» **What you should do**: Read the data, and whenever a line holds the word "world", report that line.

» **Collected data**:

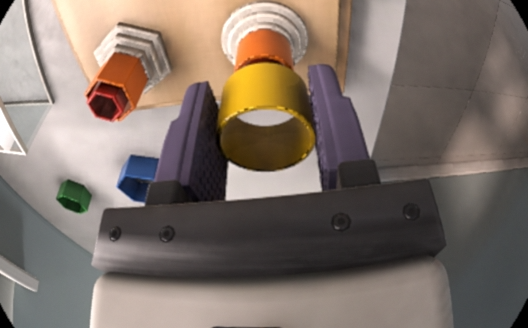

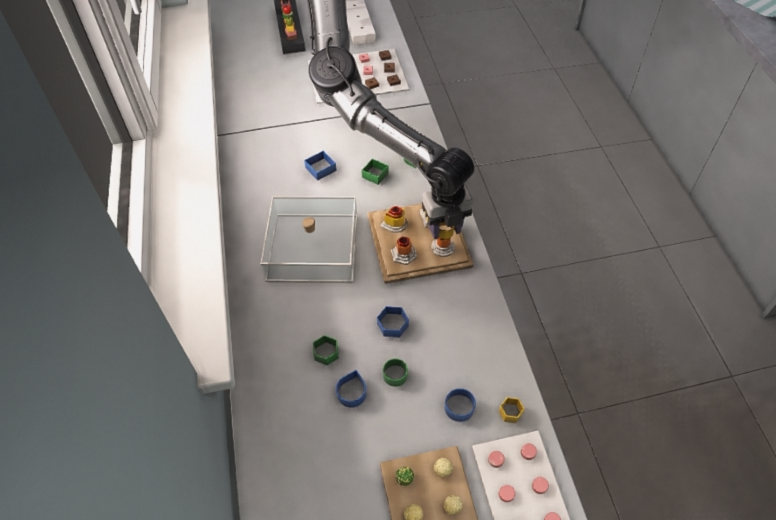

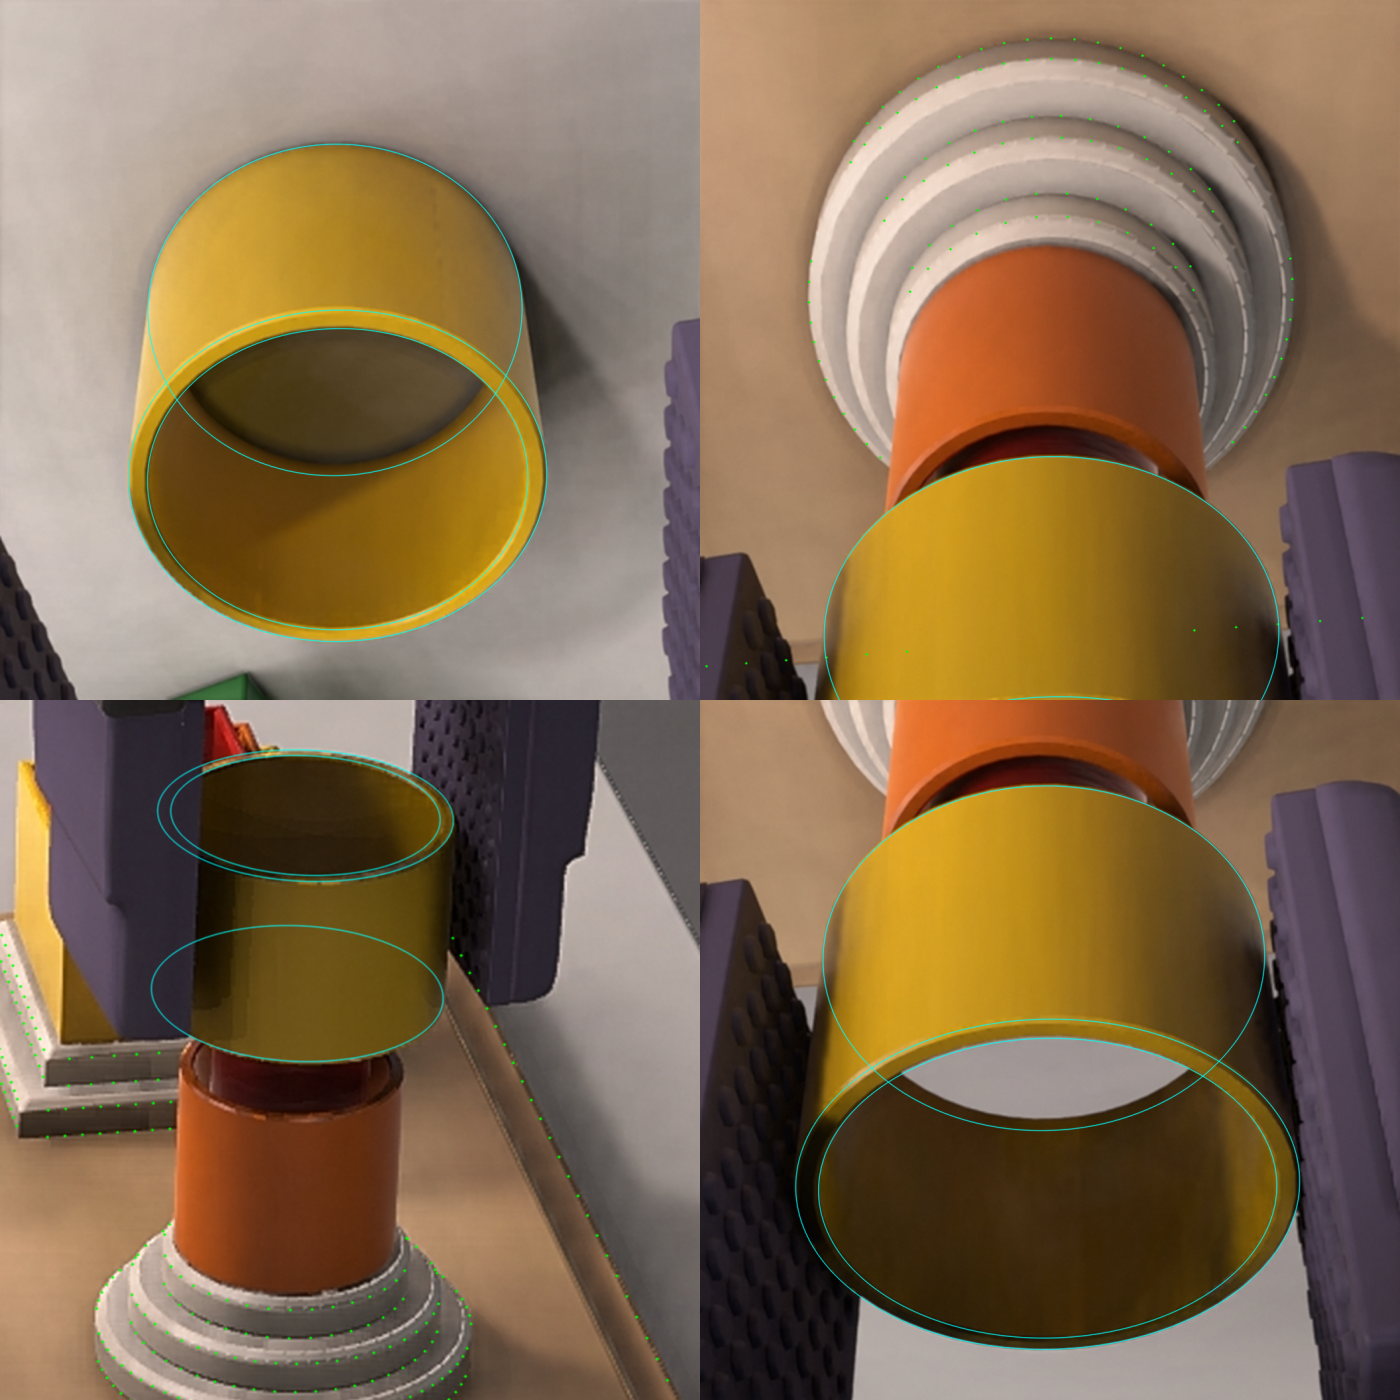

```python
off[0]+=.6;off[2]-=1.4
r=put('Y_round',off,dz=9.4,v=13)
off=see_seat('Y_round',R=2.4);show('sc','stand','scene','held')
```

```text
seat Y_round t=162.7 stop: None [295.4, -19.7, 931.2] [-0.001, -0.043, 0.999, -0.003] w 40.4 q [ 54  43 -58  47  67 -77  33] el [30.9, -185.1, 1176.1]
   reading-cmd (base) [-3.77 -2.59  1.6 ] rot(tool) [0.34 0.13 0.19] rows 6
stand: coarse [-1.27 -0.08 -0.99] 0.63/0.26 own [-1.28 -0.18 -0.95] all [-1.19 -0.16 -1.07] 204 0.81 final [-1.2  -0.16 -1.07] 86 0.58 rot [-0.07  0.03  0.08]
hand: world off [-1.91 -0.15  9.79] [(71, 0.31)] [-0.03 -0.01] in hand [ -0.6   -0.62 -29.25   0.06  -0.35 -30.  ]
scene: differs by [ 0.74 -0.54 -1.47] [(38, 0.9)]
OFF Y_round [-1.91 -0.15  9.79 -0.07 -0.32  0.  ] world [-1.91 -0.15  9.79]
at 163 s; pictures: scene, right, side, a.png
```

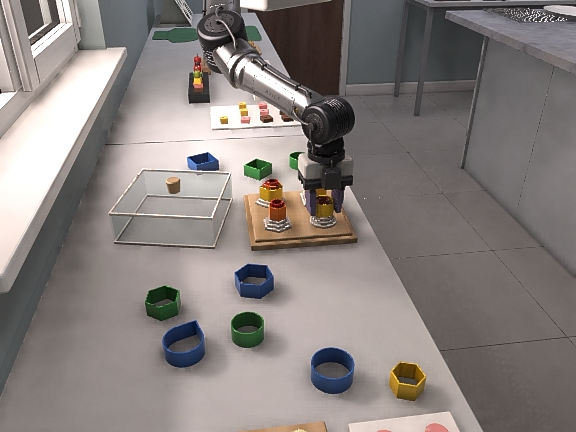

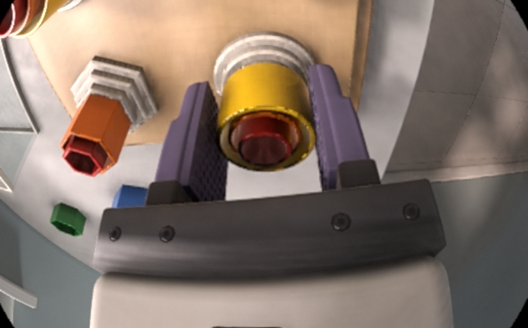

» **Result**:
hand: world off [-1.91 -0.15  9.79] [(71, 0.31)] [-0.03 -0.01] in hand [ -0.6   -0.62 -29.25   0.06  -0.35 -30.  ]
OFF Y_round [-1.91 -0.15  9.79 -0.07 -0.32  0.  ] world [-1.91 -0.15  9.79]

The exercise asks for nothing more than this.